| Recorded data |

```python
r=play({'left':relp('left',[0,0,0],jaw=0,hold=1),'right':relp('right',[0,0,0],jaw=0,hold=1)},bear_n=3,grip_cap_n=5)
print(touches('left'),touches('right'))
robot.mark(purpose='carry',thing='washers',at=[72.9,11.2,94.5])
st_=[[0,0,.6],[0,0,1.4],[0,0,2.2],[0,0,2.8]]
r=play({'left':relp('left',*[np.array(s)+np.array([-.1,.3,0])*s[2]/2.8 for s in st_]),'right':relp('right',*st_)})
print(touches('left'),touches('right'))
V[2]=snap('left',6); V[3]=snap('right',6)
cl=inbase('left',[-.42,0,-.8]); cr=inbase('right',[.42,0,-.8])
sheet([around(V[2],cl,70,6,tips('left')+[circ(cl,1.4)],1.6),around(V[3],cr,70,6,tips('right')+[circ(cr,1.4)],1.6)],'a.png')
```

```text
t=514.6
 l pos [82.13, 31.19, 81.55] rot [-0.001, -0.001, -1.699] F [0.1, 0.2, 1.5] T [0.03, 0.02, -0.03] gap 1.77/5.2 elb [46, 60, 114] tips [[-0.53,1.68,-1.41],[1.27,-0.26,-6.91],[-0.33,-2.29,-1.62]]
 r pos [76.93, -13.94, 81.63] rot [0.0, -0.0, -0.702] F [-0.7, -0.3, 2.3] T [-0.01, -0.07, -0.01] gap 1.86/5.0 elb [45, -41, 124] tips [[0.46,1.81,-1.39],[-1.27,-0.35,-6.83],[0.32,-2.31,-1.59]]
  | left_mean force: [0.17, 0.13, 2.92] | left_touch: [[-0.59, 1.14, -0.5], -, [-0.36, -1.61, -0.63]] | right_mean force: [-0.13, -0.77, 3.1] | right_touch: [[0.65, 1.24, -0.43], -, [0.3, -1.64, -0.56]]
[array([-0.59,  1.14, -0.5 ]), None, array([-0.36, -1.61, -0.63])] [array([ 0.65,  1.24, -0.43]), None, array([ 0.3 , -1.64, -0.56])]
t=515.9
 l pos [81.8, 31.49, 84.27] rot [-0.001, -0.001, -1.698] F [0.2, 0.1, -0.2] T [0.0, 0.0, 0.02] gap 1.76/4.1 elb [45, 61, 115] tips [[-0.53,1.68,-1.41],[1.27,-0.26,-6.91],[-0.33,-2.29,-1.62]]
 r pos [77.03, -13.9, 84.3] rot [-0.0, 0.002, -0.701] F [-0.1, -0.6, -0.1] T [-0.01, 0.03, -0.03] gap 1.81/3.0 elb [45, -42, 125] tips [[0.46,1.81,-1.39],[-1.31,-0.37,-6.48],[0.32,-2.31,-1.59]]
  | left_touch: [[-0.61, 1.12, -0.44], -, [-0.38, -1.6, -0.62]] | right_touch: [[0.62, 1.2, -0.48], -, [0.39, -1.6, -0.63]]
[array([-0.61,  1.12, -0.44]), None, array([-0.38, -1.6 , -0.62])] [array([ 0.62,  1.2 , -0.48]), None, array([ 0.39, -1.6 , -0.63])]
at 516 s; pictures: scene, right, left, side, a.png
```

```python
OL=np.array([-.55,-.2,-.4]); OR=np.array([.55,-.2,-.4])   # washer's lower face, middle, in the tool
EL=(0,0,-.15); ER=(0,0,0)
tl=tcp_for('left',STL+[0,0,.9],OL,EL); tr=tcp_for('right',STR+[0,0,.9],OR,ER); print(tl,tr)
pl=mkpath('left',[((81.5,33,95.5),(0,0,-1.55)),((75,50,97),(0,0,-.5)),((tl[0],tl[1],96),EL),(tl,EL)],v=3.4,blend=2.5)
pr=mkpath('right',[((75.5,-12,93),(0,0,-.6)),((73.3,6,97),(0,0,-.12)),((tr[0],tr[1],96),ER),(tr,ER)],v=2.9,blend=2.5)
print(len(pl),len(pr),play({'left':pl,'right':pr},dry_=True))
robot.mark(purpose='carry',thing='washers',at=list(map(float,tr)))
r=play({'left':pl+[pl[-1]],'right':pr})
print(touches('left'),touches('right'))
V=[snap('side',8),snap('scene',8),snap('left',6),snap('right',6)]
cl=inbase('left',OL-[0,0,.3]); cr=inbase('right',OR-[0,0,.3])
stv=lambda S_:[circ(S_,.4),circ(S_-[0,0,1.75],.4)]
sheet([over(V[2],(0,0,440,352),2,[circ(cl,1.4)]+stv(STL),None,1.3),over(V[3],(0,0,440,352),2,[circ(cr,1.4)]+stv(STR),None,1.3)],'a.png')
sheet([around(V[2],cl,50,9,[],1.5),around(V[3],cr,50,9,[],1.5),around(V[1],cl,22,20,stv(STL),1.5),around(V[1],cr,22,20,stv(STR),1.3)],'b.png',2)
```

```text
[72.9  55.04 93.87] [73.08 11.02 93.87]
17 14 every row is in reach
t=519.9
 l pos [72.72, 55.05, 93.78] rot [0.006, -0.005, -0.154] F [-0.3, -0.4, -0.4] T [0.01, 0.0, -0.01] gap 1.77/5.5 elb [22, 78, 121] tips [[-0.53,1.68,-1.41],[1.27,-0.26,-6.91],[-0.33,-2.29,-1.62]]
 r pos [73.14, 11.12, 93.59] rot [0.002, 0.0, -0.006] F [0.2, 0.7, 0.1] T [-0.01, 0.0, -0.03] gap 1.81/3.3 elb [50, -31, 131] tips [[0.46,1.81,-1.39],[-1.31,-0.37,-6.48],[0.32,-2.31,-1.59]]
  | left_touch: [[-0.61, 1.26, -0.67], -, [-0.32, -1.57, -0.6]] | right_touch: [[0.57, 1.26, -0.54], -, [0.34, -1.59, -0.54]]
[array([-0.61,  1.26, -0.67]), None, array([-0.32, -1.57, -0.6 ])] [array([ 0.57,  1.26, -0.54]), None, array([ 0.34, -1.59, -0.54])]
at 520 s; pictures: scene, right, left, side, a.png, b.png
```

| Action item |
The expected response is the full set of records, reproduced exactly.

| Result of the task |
```python
r=play({'left':relp('left',[0,0,0],jaw=0,hold=1),'right':relp('right',[0,0,0],jaw=0,hold=1)},bear_n=3,grip_cap_n=5)
print(touches('left'),touches('right'))
robot.mark(purpose='carry',thing='washers',at=[72.9,11.2,94.5])
st_=[[0,0,.6],[0,0,1.4],[0,0,2.2],[0,0,2.8]]
r=play({'left':relp('left',*[np.array(s)+np.array([-.1,.3,0])*s[2]/2.8 for s in st_]),'right':relp('right',*st_)})
print(touches('left'),touches('right'))
V[2]=snap('left',6); V[3]=snap('right',6)
cl=inbase('left',[-.42,0,-.8]); cr=inbase('right',[.42,0,-.8])
sheet([around(V[2],cl,70,6,tips('left')+[circ(cl,1.4)],1.6),around(V[3],cr,70,6,tips('right')+[circ(cr,1.4)],1.6)],'a.png')
```

```text
t=514.6
 l pos [82.13, 31.19, 81.55] rot [-0.001, -0.001, -1.699] F [0.1, 0.2, 1.5] T [0.03, 0.02, -0.03] gap 1.77/5.2 elb [46, 60, 114] tips [[-0.53,1.68,-1.41],[1.27,-0.26,-6.91],[-0.33,-2.29,-1.62]]
 r pos [76.93, -13.94, 81.63] rot [0.0, -0.0, -0.702] F [-0.7, -0.3, 2.3] T [-0.01, -0.07, -0.01] gap 1.86/5.0 elb [45, -41, 124] tips [[0.46,1.81,-1.39],[-1.27,-0.35,-6.83],[0.32,-2.31,-1.59]]
  | left_mean force: [0.17, 0.13, 2.92] | left_touch: [[-0.59, 1.14, -0.5], -, [-0.36, -1.61, -0.63]] | right_mean force: [-0.13, -0.77, 3.1] | right_touch: [[0.65, 1.24, -0.43], -, [0.3, -1.64, -0.56]]
[array([-0.59,  1.14, -0.5 ]), None, array([-0.36, -1.61, -0.63])] [array([ 0.65,  1.24, -0.43]), None, array([ 0.3 , -1.64, -0.56])]
t=515.9
 l pos [81.8, 31.49, 84.27] rot [-0.001, -0.001, -1.698] F [0.2, 0.1, -0.2] T [0.0, 0.0, 0.02] gap 1.76/4.1 elb [45, 61, 115] tips [[-0.53,1.68,-1.41],[1.27,-0.26,-6.91],[-0.33,-2.29,-1.62]]
 r pos [77.03, -13.9, 84.3] rot [-0.0, 0.002, -0.701] F [-0.1, -0.6, -0.1] T [-0.01, 0.03, -0.03] gap 1.81/3.0 elb [45, -42, 125] tips [[0.46,1.81,-1.39],[-1.31,-0.37,-6.48],[0.32,-2.31,-1.59]]
  | left_touch: [[-0.61, 1.12, -0.44], -, [-0.38, -1.6, -0.62]] | right_touch: [[0.62, 1.2, -0.48], -, [0.39, -1.6, -0.63]]
[array([-0.61,  1.12, -0.44]), None, array([-0.38, -1.6 , -0.62])] [array([ 0.62,  1.2 , -0.48]), None, array([ 0.39, -1.6 , -0.63])]
at 516 s; pictures: scene, right, left, side, a.png
```

```python
OL=np.array([-.55,-.2,-.4]); OR=np.array([.55,-.2,-.4])   # washer's lower face, middle, in the tool
EL=(0,0,-.15); ER=(0,0,0)
tl=tcp_for('left',STL+[0,0,.9],OL,EL); tr=tcp_for('right',STR+[0,0,.9],OR,ER); print(tl,tr)
pl=mkpath('left',[((81.5,33,95.5),(0,0,-1.55)),((75,50,97),(0,0,-.5)),((tl[0],tl[1],96),EL),(tl,EL)],v=3.4,blend=2.5)
pr=mkpath('right',[((75.5,-12,93),(0,0,-.6)),((73.3,6,97),(0,0,-.12)),((tr[0],tr[1],96),ER),(tr,ER)],v=2.9,blend=2.5)
print(len(pl),len(pr),play({'left':pl,'right':pr},dry_=True))
robot.mark(purpose='carry',thing='washers',at=list(map(float,tr)))
r=play({'left':pl+[pl[-1]],'right':pr})
print(touches('left'),touches('right'))
V=[snap('side',8),snap('scene',8),snap('left',6),snap('right',6)]
cl=inbase('left',OL-[0,0,.3]); cr=inbase('right',OR-[0,0,.3])
stv=lambda S_:[circ(S_,.4),circ(S_-[0,0,1.75],.4)]
sheet([over(V[2],(0,0,440,352),2,[circ(cl,1.4)]+stv(STL),None,1.3),over(V[3],(0,0,440,352),2,[circ(cr,1.4)]+stv(STR),None,1.3)],'a.png')
sheet([around(V[2],cl,50,9,[],1.5),around(V[3],cr,50,9,[],1.5),around(V[1],cl,22,20,stv(STL),1.5),around(V[1],cr,22,20,stv(STR),1.3)],'b.png',2)
```

```text
[72.9  55.04 93.87] [73.08 11.02 93.87]
17 14 every row is in reach
t=519.9
 l pos [72.72, 55.05, 93.78] rot [0.006, -0.005, -0.154] F [-0.3, -0.4, -0.4] T [0.01, 0.0, -0.01] gap 1.77/5.5 elb [22, 78, 121] tips [[-0.53,1.68,-1.41],[1.27,-0.26,-6.91],[-0.33,-2.29,-1.62]]
 r pos [73.14, 11.12, 93.59] rot [0.002, 0.0, -0.006] F [0.2, 0.7, 0.1] T [-0.01, 0.0, -0.03] gap 1.81/3.3 elb [50, -31, 131] tips [[0.46,1.81,-1.39],[-1.31,-0.37,-6.48],[0.32,-2.31,-1.59]]
  | left_touch: [[-0.61, 1.26, -0.67], -, [-0.32, -1.57, -0.6]] | right_touch: [[0.57, 1.26, -0.54], -, [0.34, -1.59, -0.54]]
[array([-0.61,  1.26, -0.67]), None, array([-0.32, -1.57, -0.6 ])] [array([ 0.57,  1.26, -0.54]), None, array([ 0.34, -1.59, -0.54])]
at 520 s; pictures: scene, right, left, side, a.png, b.png
```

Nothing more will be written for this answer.